There were also various native animals -- iguanas sunning by the bar on the beach, tiny lizards that lifted up their tails and fled across the road in front of you, brightly coloured birds, starfish wishing that people would stop picking them up from their underwater homes, and crabs of various colours (orange, blue, and a gorgeous iridescent purple) who scuttled back into their holes as soon as you stopped to look at them.



Of course, not everything was fabulous. The sheer amount of garbage was a little disconcerting at times, and walking back to our B&B at night was very dark and the clicking noises of crabs was a little worrisome. Far more worrisome, of course, after Meghan's sister Bronwen and Bronwen's fiance Sean were mugged one night walking back to their beach cabana. It was a very sobering experience for all of us on an island that we'd been repeatedly assured was very, very safe (and which felt safe too -- I didn't lock my bike, I wandered around by myself a lot). Admittedly, the theft was so uncommon that Sean and Bronwen became somewhat famous around the island (they were the 'muggees'), and the police force took it very seriously, with many more of them patrolling the streets in the days after the mugging.

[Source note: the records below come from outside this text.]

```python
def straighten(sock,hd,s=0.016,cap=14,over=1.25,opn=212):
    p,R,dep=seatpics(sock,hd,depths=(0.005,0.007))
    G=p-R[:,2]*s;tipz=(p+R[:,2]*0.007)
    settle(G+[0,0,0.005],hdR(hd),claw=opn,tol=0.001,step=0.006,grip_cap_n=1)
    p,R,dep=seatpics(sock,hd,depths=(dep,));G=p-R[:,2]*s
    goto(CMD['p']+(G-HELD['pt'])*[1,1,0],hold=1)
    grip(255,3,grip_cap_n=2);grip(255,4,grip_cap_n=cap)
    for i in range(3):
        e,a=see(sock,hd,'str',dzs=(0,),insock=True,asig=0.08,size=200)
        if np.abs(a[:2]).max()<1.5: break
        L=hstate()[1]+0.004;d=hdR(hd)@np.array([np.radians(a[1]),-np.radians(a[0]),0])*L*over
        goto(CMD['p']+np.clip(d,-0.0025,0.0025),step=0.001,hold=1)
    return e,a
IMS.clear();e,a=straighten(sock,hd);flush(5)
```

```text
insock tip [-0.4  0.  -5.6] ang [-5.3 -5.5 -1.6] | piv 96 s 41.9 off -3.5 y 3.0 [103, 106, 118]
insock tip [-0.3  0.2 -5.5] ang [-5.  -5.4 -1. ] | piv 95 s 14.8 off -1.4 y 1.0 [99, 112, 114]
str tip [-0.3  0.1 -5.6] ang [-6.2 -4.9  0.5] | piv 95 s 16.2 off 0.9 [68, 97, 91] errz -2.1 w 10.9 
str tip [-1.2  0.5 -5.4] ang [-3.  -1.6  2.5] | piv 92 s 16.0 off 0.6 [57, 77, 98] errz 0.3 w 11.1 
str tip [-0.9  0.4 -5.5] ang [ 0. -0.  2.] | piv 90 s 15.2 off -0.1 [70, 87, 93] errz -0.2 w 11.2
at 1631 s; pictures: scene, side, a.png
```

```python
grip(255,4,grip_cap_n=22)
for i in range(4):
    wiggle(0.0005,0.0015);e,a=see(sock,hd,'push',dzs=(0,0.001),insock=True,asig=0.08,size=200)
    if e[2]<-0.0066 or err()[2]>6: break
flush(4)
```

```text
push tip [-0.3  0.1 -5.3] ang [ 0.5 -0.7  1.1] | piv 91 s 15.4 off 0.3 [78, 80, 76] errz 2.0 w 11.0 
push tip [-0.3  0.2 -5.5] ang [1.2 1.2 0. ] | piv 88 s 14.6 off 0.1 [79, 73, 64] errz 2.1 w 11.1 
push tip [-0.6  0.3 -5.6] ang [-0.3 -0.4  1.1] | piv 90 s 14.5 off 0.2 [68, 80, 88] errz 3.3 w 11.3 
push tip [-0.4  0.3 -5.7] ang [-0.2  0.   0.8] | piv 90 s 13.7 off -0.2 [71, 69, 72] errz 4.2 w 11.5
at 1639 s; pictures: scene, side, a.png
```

But despite that one bad moment, Caye Caulker was a great place to spend a week. It felt real, not some cleaned-up version of a Caribbean island but a real place where people cooked and fished and played basketball on the court by the ocean. A place where people talked over the football scores at the supermarket and sent their kids to school and said hello to you as you went by. A place where I could relax.

I Listened.

Well, I took my own advice, and I had a great time on my week-long vacation in Belize. This may also be because I'm currently listening to a Sarah Harmer concert on CBC Radio Two, but the post-vacation blues haven't quite set in yet. So, since it's a quiet Sunday afternoon and I don't want to start applying for jobs until tomorrow, I'm going to write a bunch of short pieces about my vacation. They're not connected enough to be a single post -- just thoughts and reflections, and maybe even some pictures.